Александр Проханов - Рисунки баталиста Страница 52
Александр Проханов - Рисунки баталиста читать онлайн бесплатно
Веретенов узнал эту улицу, узнал мечеть, Деванчу. Здесь возник и исчез далекий человек на дороге. Здесь Веретенов был остановлен Ахрамом. Здесь, перед въездом в улицу, пролегала незримая грань, за которой находились враги. Туда, за эту черту, были направлены пулеметы и пушки, дышащие жаром моторы, глаза стрелков и водителей.
– "Лопата", «Лопата»!.. Я «Сварка»!.. Четвертая, пятая, вперед!..
Танк, хрустя гусеницами, выставив перед пушкой огромные грабли трала, двинул вперед, медленно опуская трал, ставя в пыль литые катки, толкал их перед собой, как дисковую борону. Следом пошли боевые машины пехоты, осторожные, чуткие: развернув направо и налево пулеметы и пушки, ощетинившись, «елочкой», они стали втягиваться в улицу, заполнять ее, заливать броней, дымом, блеском траков. Словно в глиняную форму заливали горячую сталь.
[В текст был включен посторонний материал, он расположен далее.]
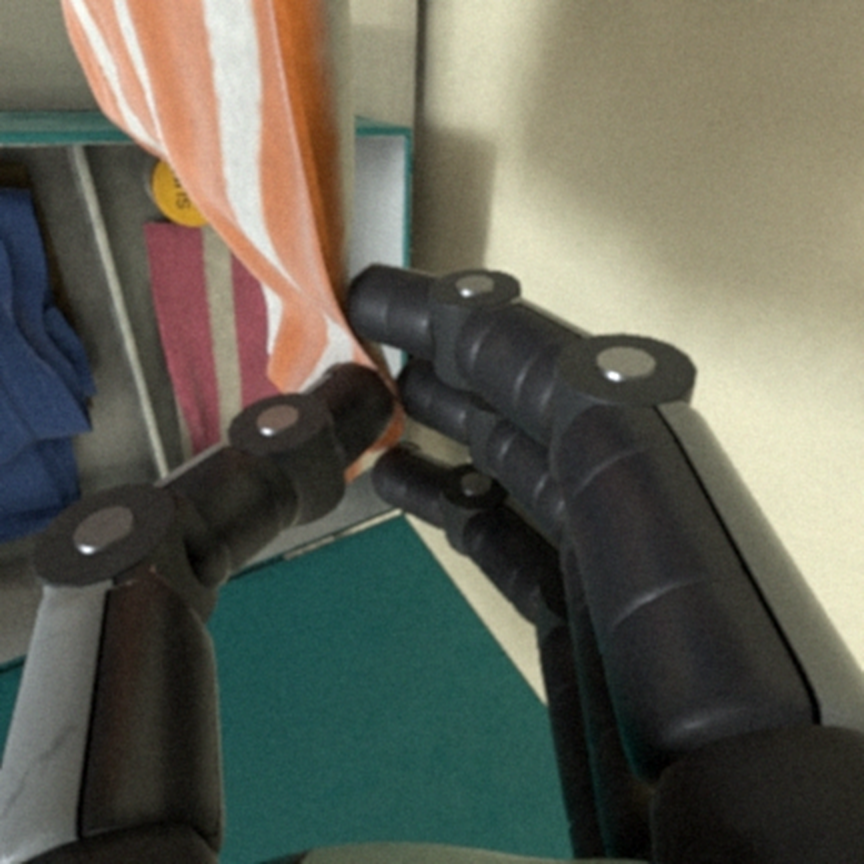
Веретенов смотрел, как удаляется в Деванчу броневая колонна, рассекая город, отрезая занятый душманами район от рынков, мечетей и школ, от больниц и жилищ, где затаились, слушая рокот брони, люди. Веретенов физически ощущал острое проникновение стали, повторял: «Операция… Надрез… Деванча…»
Ударило резко и тупо, словно лопнул громадный пузырь. Звук пролетел по колонне, шибанул транспортер, тряхнул его, и глазное яблоко содрогнулось в бойнице, будто его хотели выдрать. Одолевая слепоту, неся в себе больное эхо удара, Веретенов смотрел, как над танком медленно, вяло поднимается серая копоть.
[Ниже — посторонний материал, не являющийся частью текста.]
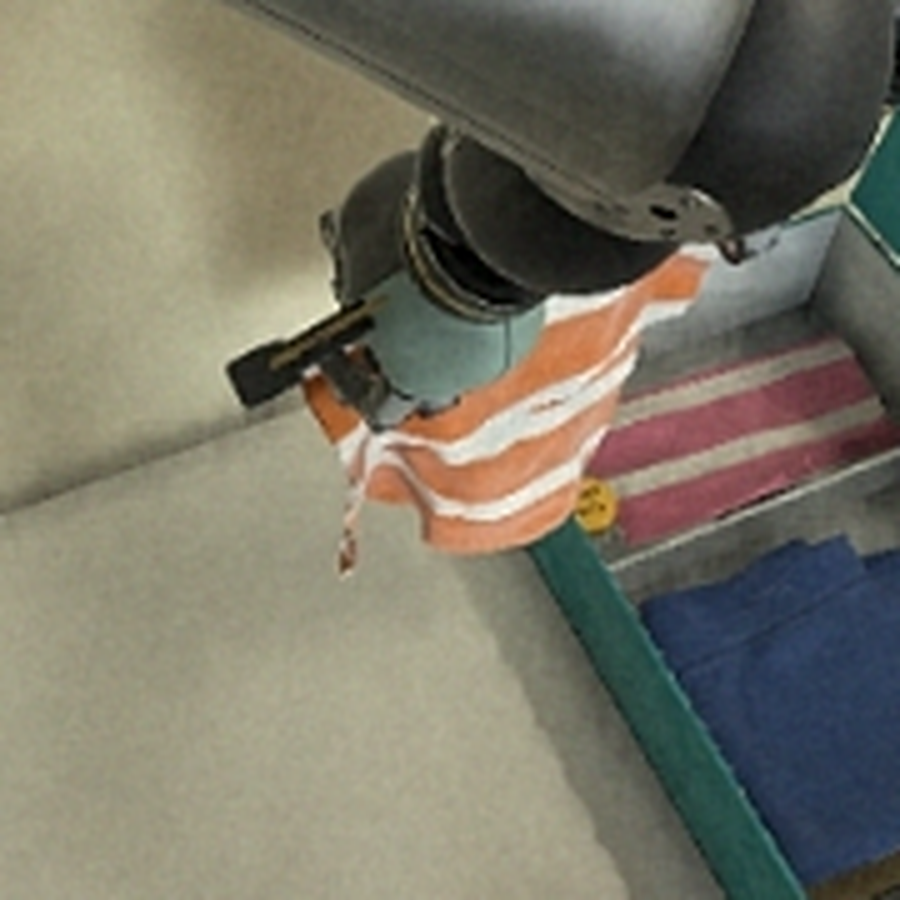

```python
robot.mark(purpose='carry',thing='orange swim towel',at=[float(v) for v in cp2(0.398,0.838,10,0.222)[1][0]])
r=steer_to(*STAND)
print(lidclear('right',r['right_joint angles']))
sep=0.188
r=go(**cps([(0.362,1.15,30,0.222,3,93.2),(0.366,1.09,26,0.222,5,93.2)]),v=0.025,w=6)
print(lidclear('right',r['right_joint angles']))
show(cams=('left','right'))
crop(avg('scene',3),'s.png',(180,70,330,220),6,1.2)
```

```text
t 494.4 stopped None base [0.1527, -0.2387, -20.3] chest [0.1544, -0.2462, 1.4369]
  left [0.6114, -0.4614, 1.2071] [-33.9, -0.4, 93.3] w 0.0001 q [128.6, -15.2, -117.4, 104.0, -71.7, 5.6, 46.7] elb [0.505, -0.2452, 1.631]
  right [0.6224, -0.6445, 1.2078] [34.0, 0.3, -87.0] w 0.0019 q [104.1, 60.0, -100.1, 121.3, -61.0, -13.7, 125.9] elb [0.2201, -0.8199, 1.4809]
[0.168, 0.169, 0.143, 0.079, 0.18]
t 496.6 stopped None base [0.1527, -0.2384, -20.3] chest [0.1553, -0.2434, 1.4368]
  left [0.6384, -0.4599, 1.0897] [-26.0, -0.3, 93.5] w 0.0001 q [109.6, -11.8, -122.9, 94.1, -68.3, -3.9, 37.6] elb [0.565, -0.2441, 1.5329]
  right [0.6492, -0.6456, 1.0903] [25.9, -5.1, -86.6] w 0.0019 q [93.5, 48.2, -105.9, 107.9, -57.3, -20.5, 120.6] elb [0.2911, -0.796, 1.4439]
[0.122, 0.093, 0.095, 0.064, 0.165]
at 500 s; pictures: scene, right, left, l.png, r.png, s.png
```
– Пятая! Ответьте!.. Доложите обстановку на рубежах продвижения!.. Я вас понял. Подрыв под тралом!.. Отставить смену катков! Продолжать движение!..
Танк качнулся, пошел, оставляя над башней липкий, возносящийся дым – дух взорвавшейся мины. Вся колонна, застывшая после взрыва, ожила, заработала гусеницами, проталкиваясь в тесноту дувалов.
Снова взрыв и удар. Вялый язык черной копоти. Еще одна мина, вживленная в пыль, попала под трал, под тяжкий литой каток, сдирая его с оси. Над застывшей колонной косо, вдоль улицы, метнулась длинная комета с маленькой горящей башкой. Вонзилась в глинобитную стену, буравила, ослепительно жгла, прожигала вещество стены и грохнула пышным взрывом, выбрасывая кудрявые брызги. И следом из стен, из невидимых гнезд и бойниц посыпались выстрелы, прочертили улицу трассы, скрещиваясь на машинах. Рикошетили, наполняли улицу летучим пунктиром. И в ответ с машин ударили пушки, сипло и низко, харкнули красным огнем. Часто, в упор, забили по стенам пулеметы, покрывая дувалы желтой клубящейся пылью.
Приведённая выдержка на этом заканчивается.